La cabeza del periodista comenzó a girar un poco, pese a que estaba bastante acostumbrado a frecuentar tanto a locos como a criminales.
–Pero creí que habían dicho que sus reputaciones estaban mancilladas por el crimen –objetó–. ¿Qué clase de crímenes?
–Bien, el mío fue asesinato –dijo el hombre a su lado–. La gente que me condenó lo hizo porque no aprobaban el asesinato, aparentemente. La verdad es que yo fracasé bastante como asesino, al igual que en tantas otras cosas.
La mirada algo azorada de Pinion se posó en el siguiente hombre, quien respondió alegremente:
–El mío sólo fue un fraude común. También un fraude profesional, del tipo que ocasionalmente hace que te expulsen de tu profesión. Algo como el falso descubrimiento del Polo Norte por parte del Dr. Cook4.
–¿Qué significa todo esto? –preguntó Pinion, mirando inquisitivamente al hombre de enfrente, quien había sido la voz cantante en lo que a explicar se refiere.
–Oh, robo –contestó este con indiferencia–, el cargo por el que efectivamente me arrestaron fue hurto menor.

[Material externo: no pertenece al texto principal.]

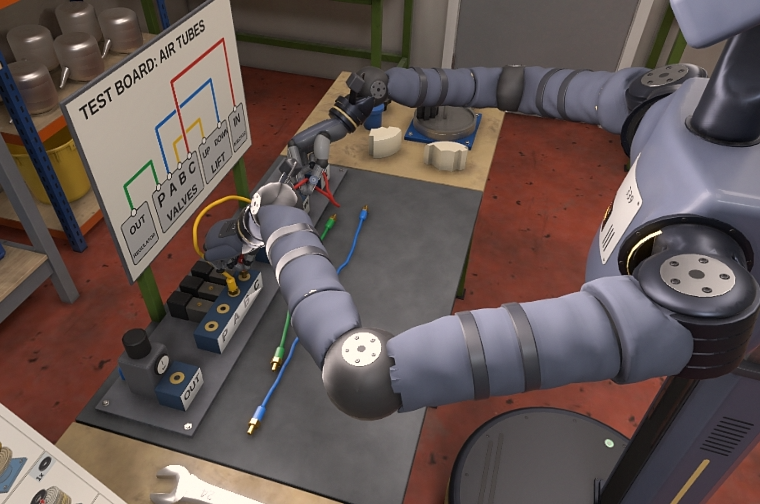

Se produjo un profundo silencio, el cual pareció establecerse de modo misterioso, como una nube creciente, en el rostro del cuarto miembro, quien hasta el momento no había pronunciado palabra. Estaba sentado derecho, con su modo bastante rígido y extranjero; su rostro bello y severo seguía inmutable y sus labios no se habían movido ni siquiera para murmurar. Pero ahora, cuando el repentino y profundo silencio parecía desafiarlo, su rostro se endureció aún más y cuando habló lo hizo con un acento extranjero más que extraño, como si fuese casi inhumano.
–He cometido el Pecado Imperdonable –dijo–. ¿Para qué pecado Dante le reservó el último y más bajo infierno, el Círculo de Hielo?
Como nadie habló, él respondió a su pregunta con el mismo tono ahogado:
–Traición. Entregué al Gobierno, a cambio de un soborno, a los cuatro compañeros de mi partido.
Algo se enfrió dentro del extranjero sensible y por primera vez sintió que el aire a su alrededor era siniestro y extraño. La calma continuó durante medio minuto más y luego los cuatro estallaron en estruendosas carcajadas.
Las historias que contaron, para justificar sus fanfarronadas o confesiones, se narran aquí de modo diferente, ya que ellos aparecían en éstas en la periferia y no en el centro de los acontecimientos. Pero el periodista, a quien le gustaba recopilar todas las cosas curiosas de la vida, se interesó lo suficiente como para registrarlas y luego reproducirlas reformadas. Sabía que había sacado algo notable, aunque no lo que había esperado, de su persecución del elegante y extravagante Conde Raoul de Marillac.